Should I Renovate My Rental Property?
Sometimes, renovations are necessary for boosting your property’s market value and appealing to a wider range of high-calibre tenants. With so many properties available to choose from, helping your home stand out is key to catching people’s eye and securing interest. Renovation can be a crucial factor in your long-term property investment, and can pay dividends down the line. Not only does renovation improve aesthetic appeal, but it will also enhance a property’s durability, functionality, and quality, which makes for a hassle-free tenancy when it’s time to let.
Why Use Zest Rental Property Renovation Management?
At Zest, we offer a comprehensive project management service. This service is ideally suited to owners who do not live close by or simply do not have the time or appetite to oversee refurbishments to their property.
We can help with this.
In essence, we take all of the stress of overseeing refurbishments away. We are experienced in this area and can project manage the smallest of jobs (new bathroom) and the largest too (complete property overhaul, new kitchen, bathroom, full re-dec, landscaping etc).

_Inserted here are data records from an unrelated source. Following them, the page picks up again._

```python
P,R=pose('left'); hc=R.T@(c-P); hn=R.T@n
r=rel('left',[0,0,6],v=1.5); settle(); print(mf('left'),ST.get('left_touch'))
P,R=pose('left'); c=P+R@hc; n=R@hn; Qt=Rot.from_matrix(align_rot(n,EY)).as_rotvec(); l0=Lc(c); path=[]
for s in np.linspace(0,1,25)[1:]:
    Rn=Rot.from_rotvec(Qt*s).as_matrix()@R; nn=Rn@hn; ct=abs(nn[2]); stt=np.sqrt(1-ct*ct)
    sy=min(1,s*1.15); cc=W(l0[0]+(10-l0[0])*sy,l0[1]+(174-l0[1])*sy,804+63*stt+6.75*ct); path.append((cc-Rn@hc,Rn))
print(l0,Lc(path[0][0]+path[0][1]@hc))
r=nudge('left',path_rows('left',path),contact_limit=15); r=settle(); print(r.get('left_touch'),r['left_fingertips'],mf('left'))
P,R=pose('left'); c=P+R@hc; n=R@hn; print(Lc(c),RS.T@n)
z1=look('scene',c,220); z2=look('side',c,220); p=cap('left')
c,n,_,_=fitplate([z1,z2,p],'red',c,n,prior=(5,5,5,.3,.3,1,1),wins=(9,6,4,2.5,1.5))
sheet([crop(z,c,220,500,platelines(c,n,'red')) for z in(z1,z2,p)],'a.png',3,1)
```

We work with trusted, local contractors in Bath with whom we have had a relationship with for many years.
What does project management include?
- We will work closely with you to understand your preferences in design and materials.
After deciding a budget for your project, we will set up a tracking sheet and gather quotes for your approval based on our initial design conversations.
- We will liaise directly with all contractors and provide you with regular updates on the progress of the refurbishment, including images and key dates for installations.
- We will provide you with a separate financial tracker so that you are able to see all costs incurred and an overview of spend to date. All invoices will be collated for you in one easy folder.
- We act as the main liaison with contractors and delivery teams so when problems arise (and let’s be honest, they often do!), we are there to sort them.
What’s the difference between renovation and refurbishment?
These two terms might be thrown around interchangeably, but they are actually describing two different things. Renovation refers to the process of restoring something to its former condition, and can also involve altering the internal structure of a property through extensions, conversions, or changing the floor layout. Refurbishment is further improvement through decorating, cleaning, and equipping. They are often less intrusive and are more about the appearance and appeal of the property.
How often should landlords renovate a rental property?
It’s recommended that landlords address renovation projects every five years. There’s no legal or set time frame for tackling home improvements, but most experienced property owners advise regular upkeep, as ensuring your property is in good condition will benefit both you and any current or prospective tenants. Unless the works are essential, these are best planned in between tenant occupancy, so as not to cause any disruptions to people renting out the property.
When can I schedule my renovation?
With renovations, we always look to schedule before setting up a new tenancy or in the switch over between tenancies.
How does bridging finance work for renovations?
Bridging finance offers fast access to money on a short-term basis. Bridging loans are a temporary finance solution that can be secured on a property in instances when a mortgage cannot. Unlike a mortgage, bridging finance involves less red tape and higher interest rates, and is an attractive alternative for property developers seeking to complete renovation projects in a fixed time scale. The process can be sorted quickly and allows for up to 18 months of time to complete any necessary renovation projects.
Will my property be insured during the renovation?
Depending on the level of work you’re planning to do, most home insurance policies cover redecoration and DIY. There is a specialist home renovation insurance you can take out during the process to make sure you and everyone who is involved are protected. This will cover: public liability insurance, in case anyone’s hurt during the renovation, unoccupied property insurance, in instances where you can’t access the property for long expanses of time, alternative accommodation, which covers your living costs if you are forced to stay elsewhere, and building equipment cover, to protect tools and equipment left in the property in your absence. It’s important to ensure you’re financially covered and won’t be caught out by any unexpected costs during your renovation project – always speak with your home insurance provider to check where you stand before you begin any work.
Am I still liable for Council Tax during the renovation?
If the house is uninhabited and/or uninhabitable, it can be exempt from Council Tax while you’re completing your renovations. Your local council will inform you when you have to start paying Council Tax. Properties that remain empty and unfurnished for more than six months, however, are entitled to a discount of up to 50% on the applicable council tax bill.
Should I provide furniture in my buy-to-let?
The decision to furnish your property really depends on what’s popular in the area and the kind of tenants you’re after – do some research, speak to us here at Zest , and have a think about who you’re going to be letting your property out to. People looking for fully furnished properties are likely to be students, young singles, or corporate workers on secondments who need a home for a shorter period of time. You might be able to charge more for fully furnished short-term lets, and you can always reuse your furnishings for multiple tenancies.
What happens if the renovations go over budget?
Setting a budget before you begin your renovations is key to ensuring a smooth, streamlined process, but sometimes unavoidable costs will crop up along the way. It’s a common problem to encounter, but don’t panic – you can always opt for alternatives like using cheaper materials, applying for more funding, reducing the project scope, or breaking down the building works into phases.